New Setback Increases Sanofi's Hunger for a M&A

New Setback Increases Sanofi's Hunger for a M&A September 23, 2016
By Mark Terry, BioSpace.com Breaking News Staff

Paris-based Sanofi recently lost out in a bid to acquire Medivation to Pfizer . Part of the rationale behind Sanofi’s hostile takeover bid was to expand into the oncology market, because Sanofi’s domination in the diabetes market is weakening. Now Sanofi has had taken another blow when UnitedHealth (UNH) dropped Sanofi’s Lantus from its list of covered drugs for 2017.

UnitedHealth updated its coverage, and asked for client feedback by September 28. In a trend towards steering its clients towards lower-priced drugs, the insurer indicated it wouldn’t cover Lantus, but Basaglar, a similar insulin product sold by Eli Lilly would be listed as Tier 1, which would give its customers lower out-of-pocket costs. Novo Nordisk ’s Levemir was moved from Tier 1 to Tier 2.

CVS Health (CVS) also dropped Lantus last month, replacing it with Basaglar.

Analysts at Jefferies, according to Reuters, indicated that the UnitedHealth exclusion would have less of a sales impact on Sanofi than the CVS decision. CVS’s plan covers about 19 million people, whereas UnitedHealth’s covers about 15 million people.

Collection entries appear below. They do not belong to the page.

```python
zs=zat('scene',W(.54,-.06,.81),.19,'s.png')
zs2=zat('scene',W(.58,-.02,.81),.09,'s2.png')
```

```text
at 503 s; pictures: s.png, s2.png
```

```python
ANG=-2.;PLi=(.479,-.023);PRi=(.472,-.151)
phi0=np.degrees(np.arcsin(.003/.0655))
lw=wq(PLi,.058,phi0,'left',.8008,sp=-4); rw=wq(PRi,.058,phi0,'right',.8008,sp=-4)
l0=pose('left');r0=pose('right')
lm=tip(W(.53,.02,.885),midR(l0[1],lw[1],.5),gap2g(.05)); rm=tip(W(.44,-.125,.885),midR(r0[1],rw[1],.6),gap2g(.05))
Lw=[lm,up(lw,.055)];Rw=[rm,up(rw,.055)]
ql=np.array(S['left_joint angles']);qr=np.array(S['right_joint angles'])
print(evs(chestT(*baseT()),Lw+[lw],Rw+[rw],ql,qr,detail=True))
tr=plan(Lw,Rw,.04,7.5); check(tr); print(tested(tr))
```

“We are disappointed with the decision,” a Sanofi spokeswoman told Reuters. “For Sanofi, it is a pity not to leave doctors a choice. We have anticipated this kind of decision but we are holding discussions with other organizations in the Untied States to have them keep Lantus on their lists.”

In addition to Sanofi, UnitedHealth is also dropping Amgen ’s Neupogen, a white blood cell-booster, and replacing it with Novartis ’s biosimilar, Zarxio.

Nick Turner, an analyst with Mirabaud, notes that the Lantus exclusion was “significant bad news because it implies there will be a continuation of the pricing war within the diabetes sector in general and particularly with the insulin.”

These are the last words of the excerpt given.